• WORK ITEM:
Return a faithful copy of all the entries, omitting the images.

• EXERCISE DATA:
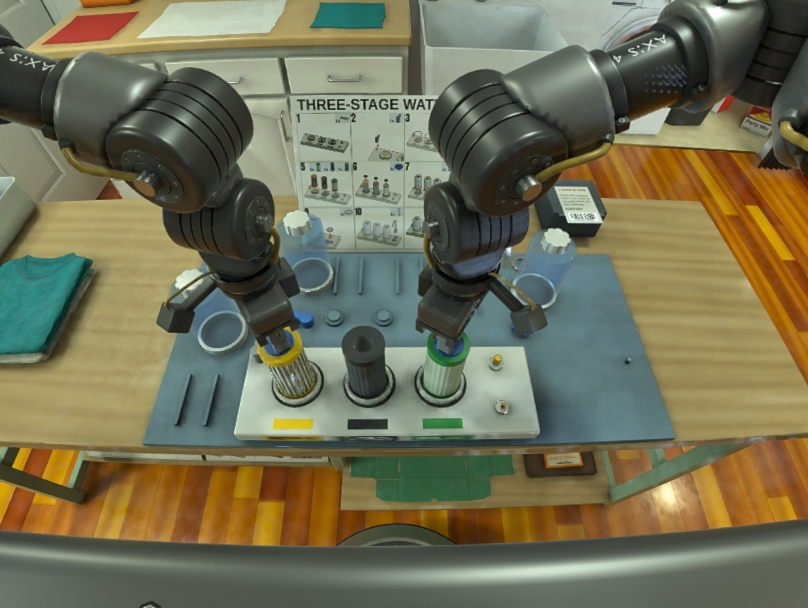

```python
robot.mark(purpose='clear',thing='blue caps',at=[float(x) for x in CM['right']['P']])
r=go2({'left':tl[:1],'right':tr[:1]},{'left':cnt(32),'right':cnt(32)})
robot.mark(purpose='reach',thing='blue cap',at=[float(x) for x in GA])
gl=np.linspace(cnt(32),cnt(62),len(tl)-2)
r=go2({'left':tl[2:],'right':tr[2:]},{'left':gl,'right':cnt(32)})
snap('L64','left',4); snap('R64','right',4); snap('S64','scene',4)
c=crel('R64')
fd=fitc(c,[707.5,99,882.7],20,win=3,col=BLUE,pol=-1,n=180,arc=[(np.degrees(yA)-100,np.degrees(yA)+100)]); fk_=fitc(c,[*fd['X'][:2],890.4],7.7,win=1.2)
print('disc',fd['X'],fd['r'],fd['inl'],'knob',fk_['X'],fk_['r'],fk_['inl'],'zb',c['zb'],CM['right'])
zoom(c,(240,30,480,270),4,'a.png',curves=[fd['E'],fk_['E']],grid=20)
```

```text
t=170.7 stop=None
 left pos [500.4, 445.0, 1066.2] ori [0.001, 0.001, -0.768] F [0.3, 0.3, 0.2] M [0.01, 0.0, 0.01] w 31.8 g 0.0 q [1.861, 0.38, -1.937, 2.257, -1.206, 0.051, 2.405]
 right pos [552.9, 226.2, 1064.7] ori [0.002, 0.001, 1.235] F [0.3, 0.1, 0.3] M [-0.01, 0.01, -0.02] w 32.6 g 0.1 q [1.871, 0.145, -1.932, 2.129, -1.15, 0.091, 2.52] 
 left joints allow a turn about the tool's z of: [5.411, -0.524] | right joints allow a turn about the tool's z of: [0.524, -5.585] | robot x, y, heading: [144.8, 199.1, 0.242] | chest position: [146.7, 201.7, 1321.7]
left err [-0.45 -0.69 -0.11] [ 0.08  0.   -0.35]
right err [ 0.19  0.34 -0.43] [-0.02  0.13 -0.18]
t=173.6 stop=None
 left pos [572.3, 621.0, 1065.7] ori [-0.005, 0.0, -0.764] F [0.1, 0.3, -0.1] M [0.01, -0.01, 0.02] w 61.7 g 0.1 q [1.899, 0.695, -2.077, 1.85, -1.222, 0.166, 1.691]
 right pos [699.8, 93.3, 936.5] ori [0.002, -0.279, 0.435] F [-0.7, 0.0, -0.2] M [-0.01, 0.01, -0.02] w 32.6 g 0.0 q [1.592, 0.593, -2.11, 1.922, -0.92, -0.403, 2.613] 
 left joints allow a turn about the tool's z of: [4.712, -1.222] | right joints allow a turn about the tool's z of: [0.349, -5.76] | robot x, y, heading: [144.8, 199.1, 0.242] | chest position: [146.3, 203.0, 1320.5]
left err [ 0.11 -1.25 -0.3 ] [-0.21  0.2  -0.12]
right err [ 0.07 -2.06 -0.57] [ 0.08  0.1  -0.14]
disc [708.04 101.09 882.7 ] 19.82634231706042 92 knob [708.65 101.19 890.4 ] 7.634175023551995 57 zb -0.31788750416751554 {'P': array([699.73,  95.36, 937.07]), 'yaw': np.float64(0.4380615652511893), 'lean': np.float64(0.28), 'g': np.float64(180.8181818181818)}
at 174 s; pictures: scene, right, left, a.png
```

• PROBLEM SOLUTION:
```python
robot.mark(purpose='clear',thing='blue caps',at=[float(x) for x in CM['right']['P']])
r=go2({'left':tl[:1],'right':tr[:1]},{'left':cnt(32),'right':cnt(32)})
robot.mark(purpose='reach',thing='blue cap',at=[float(x) for x in GA])
gl=np.linspace(cnt(32),cnt(62),len(tl)-2)
r=go2({'left':tl[2:],'right':tr[2:]},{'left':gl,'right':cnt(32)})
snap('L64','left',4); snap('R64','right',4); snap('S64','scene',4)
c=crel('R64')
fd=fitc(c,[707.5,99,882.7],20,win=3,col=BLUE,pol=-1,n=180,arc=[(np.degrees(yA)-100,np.degrees(yA)+100)]); fk_=fitc(c,[*fd['X'][:2],890.4],7.7,win=1.2)
print('disc',fd['X'],fd['r'],fd['inl'],'knob',fk_['X'],fk_['r'],fk_['inl'],'zb',c['zb'],CM['right'])
zoom(c,(240,30,480,270),4,'a.png',curves=[fd['E'],fk_['E']],grid=20)
```

```text
t=170.7 stop=None
 left pos [500.4, 445.0, 1066.2] ori [0.001, 0.001, -0.768] F [0.3, 0.3, 0.2] M [0.01, 0.0, 0.01] w 31.8 g 0.0 q [1.861, 0.38, -1.937, 2.257, -1.206, 0.051, 2.405]
 right pos [552.9, 226.2, 1064.7] ori [0.002, 0.001, 1.235] F [0.3, 0.1, 0.3] M [-0.01, 0.01, -0.02] w 32.6 g 0.1 q [1.871, 0.145, -1.932, 2.129, -1.15, 0.091, 2.52] 
 left joints allow a turn about the tool's z of: [5.411, -0.524] | right joints allow a turn about the tool's z of: [0.524, -5.585] | robot x, y, heading: [144.8, 199.1, 0.242] | chest position: [146.7, 201.7, 1321.7]
left err [-0.45 -0.69 -0.11] [ 0.08  0.   -0.35]
right err [ 0.19  0.34 -0.43] [-0.02  0.13 -0.18]
t=173.6 stop=None
 left pos [572.3, 621.0, 1065.7] ori [-0.005, 0.0, -0.764] F [0.1, 0.3, -0.1] M [0.01, -0.01, 0.02] w 61.7 g 0.1 q [1.899, 0.695, -2.077, 1.85, -1.222, 0.166, 1.691]
 right pos [699.8, 93.3, 936.5] ori [0.002, -0.279, 0.435] F [-0.7, 0.0, -0.2] M [-0.01, 0.01, -0.02] w 32.6 g 0.0 q [1.592, 0.593, -2.11, 1.922, -0.92, -0.403, 2.613] 
 left joints allow a turn about the tool's z of: [4.712, -1.222] | right joints allow a turn about the tool's z of: [0.349, -5.76] | robot x, y, heading: [144.8, 199.1, 0.242] | chest position: [146.3, 203.0, 1320.5]
left err [ 0.11 -1.25 -0.3 ] [-0.21  0.2  -0.12]
right err [ 0.07 -2.06 -0.57] [ 0.08  0.1  -0.14]
disc [708.04 101.09 882.7 ] 19.82634231706042 92 knob [708.65 101.19 890.4 ] 7.634175023551995 57 zb -0.31788750416751554 {'P': array([699.73,  95.36, 937.07]), 'yaw': np.float64(0.4380615652511893), 'lean': np.float64(0.28), 'g': np.float64(180.8181818181818)}
at 174 s; pictures: scene, right, left, a.png
```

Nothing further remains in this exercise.